UPDATE 2 (1/17): Dear members of the media: dietary fat has nothing to do with diabetes. Please stop trying to connect it with butter, lard, and deep-frying.
Rumors have circulated since last Spring, but according to multiple reports, Paula Deen is apparently days away from announcing that she has been diagnosed with Type 2 diabetes (and living with it for a while?).
Allegedly, the decision to publicize her condition is financially motivated, as several sources report that she has signed a multimillion-dollar deal with the makers of a diabetes medication (
Novartis, according to reports not Novartis, which has denied bringing Ms. Deen on as a spokesperson).

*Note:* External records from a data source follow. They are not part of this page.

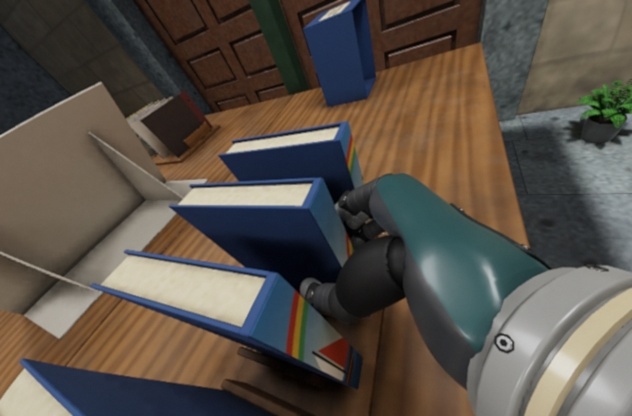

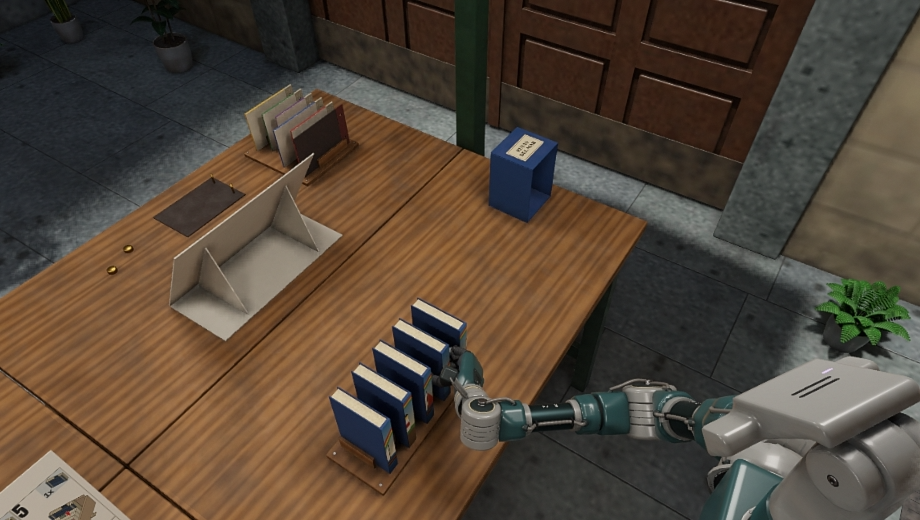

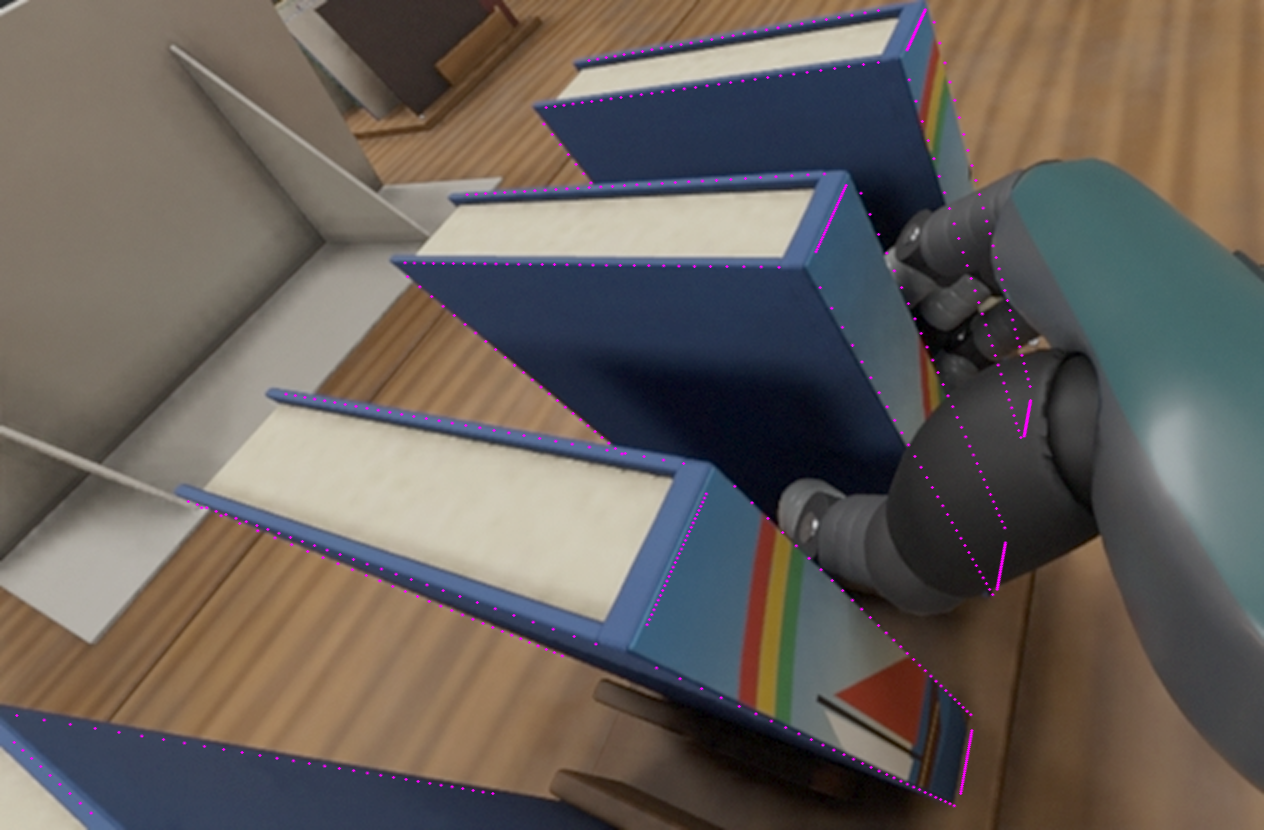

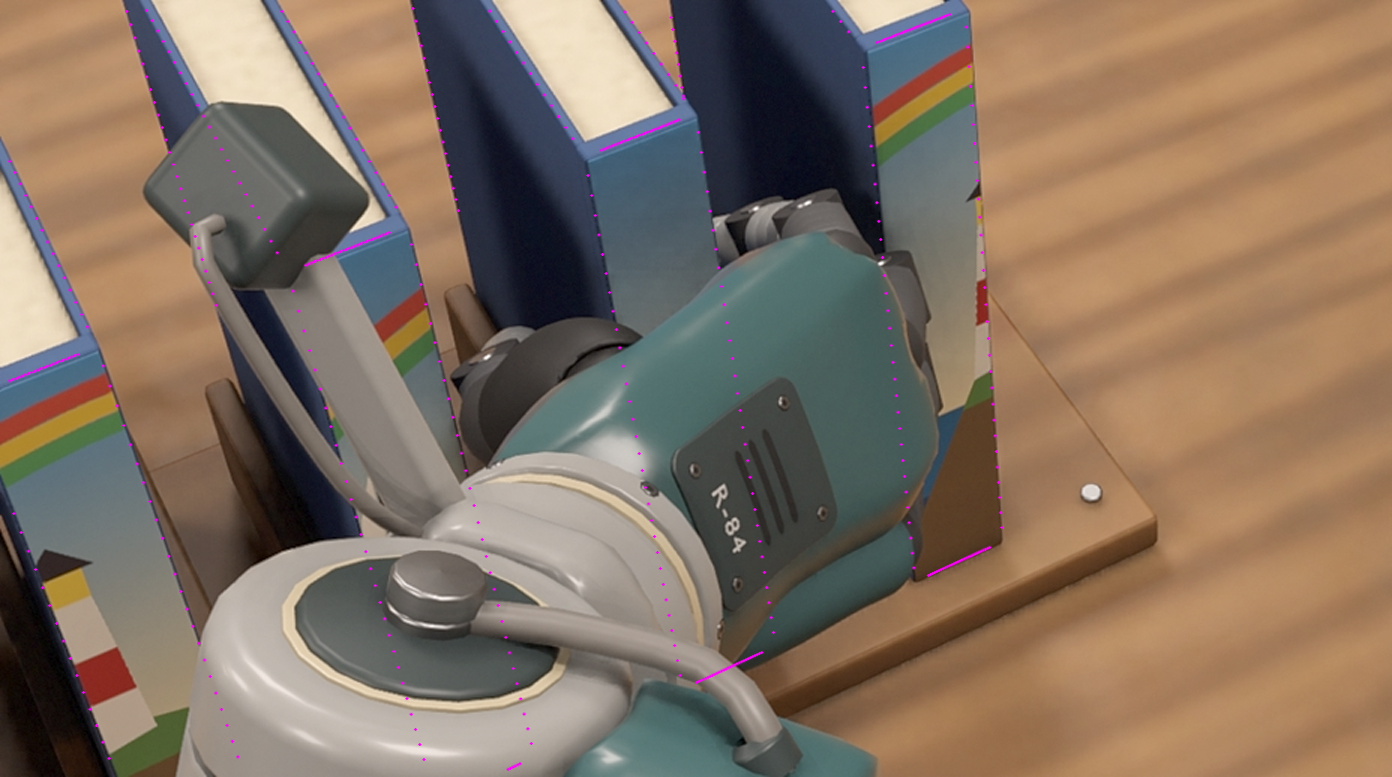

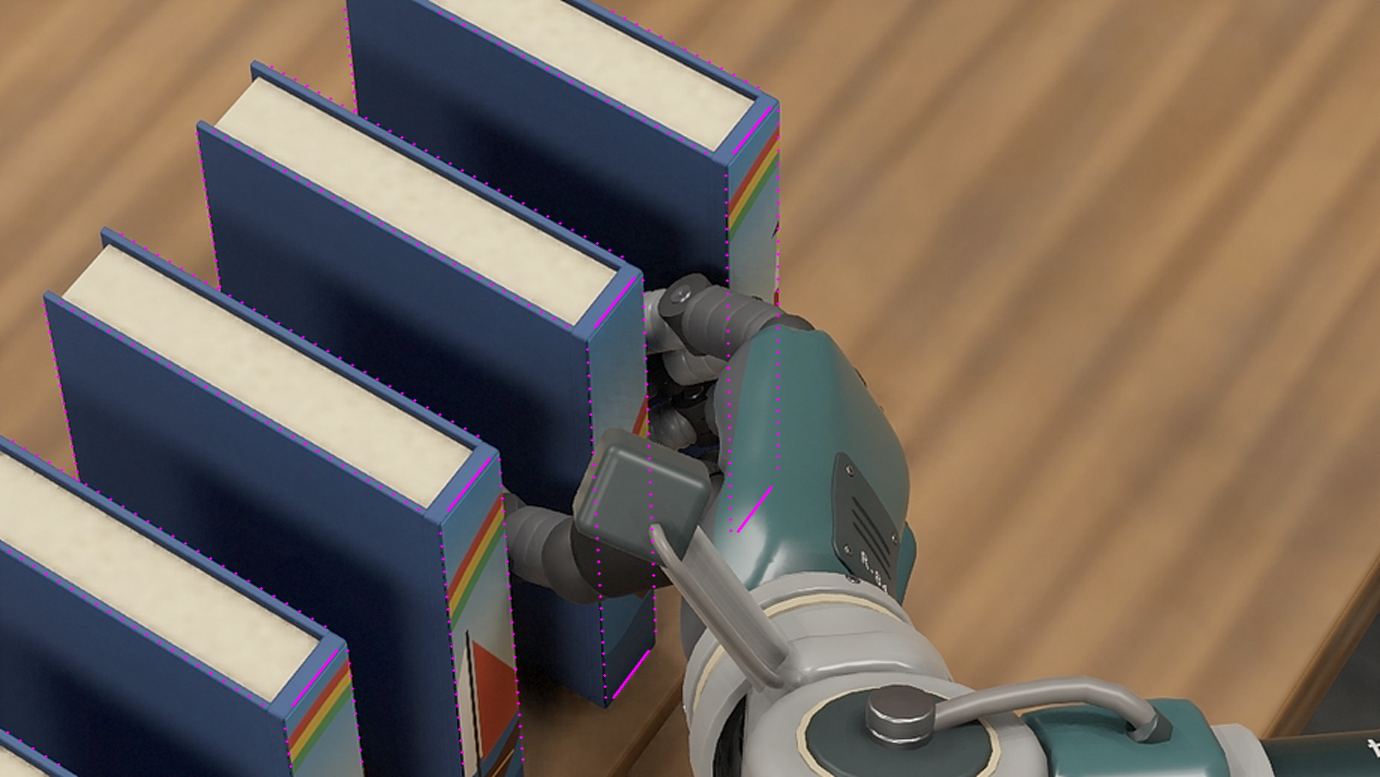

I know — and in other news, water is wet (take a look at Ms. Deen’s “ultimate fantasy deep fried cheesecake” and Krispy Kreme burger). The ‘big news’ to me isn’t Ms. Deen’s medical condition, but rather that her “coming out party” will essentially be a drug company’s latest press release. It’s a worrisome message.

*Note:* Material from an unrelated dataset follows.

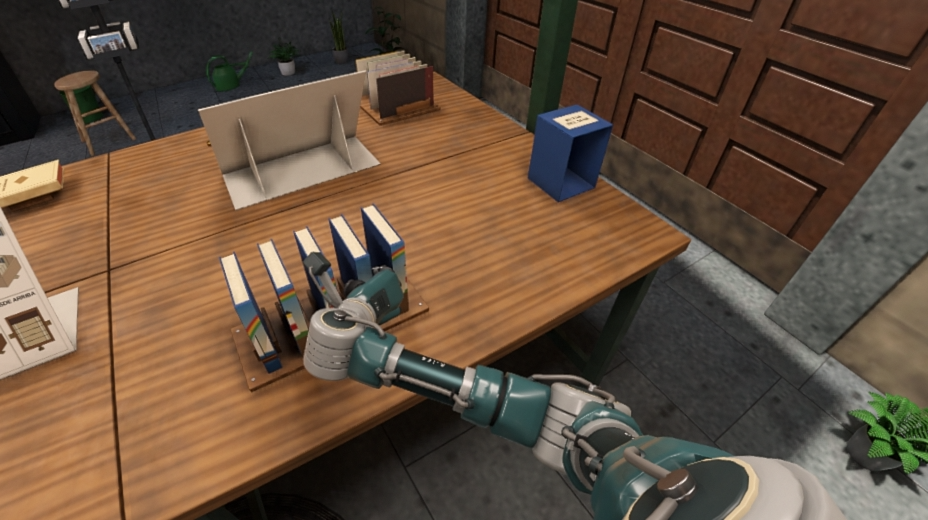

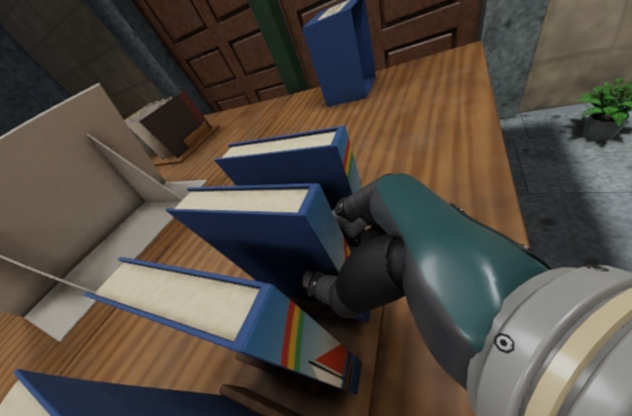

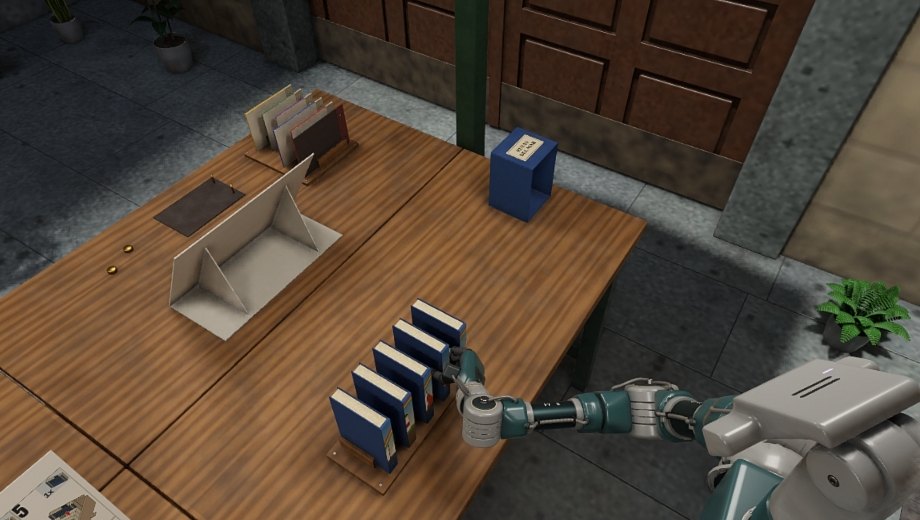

Many people on Twitter and Facebook have reacted to this news story by asking if (and, from what I perceive, hoping that) Ms. Deen’s diagnosis will serve as a “wake-up” call to the public that a steady diet of her style of cooking — which isn’t uncommon for many Americans — is a health risk.
Alas, I don’t think this will ring any alarms, especially since Ms. Deen’s public announcement is supposed to be intertwined with her endorsement of medication.
It would be different if she used her immense public platform to reflect on the pitiful state of the “Standard American Diet”. I’m not referring to a “diet” or “guiltless” recipes with sugar-free whipped cream and whole wheat cupcakes, but rather to creating a dialogue. Ms. Deen has a journey ahead of her, and she could really use this as an opportunity to take people on it.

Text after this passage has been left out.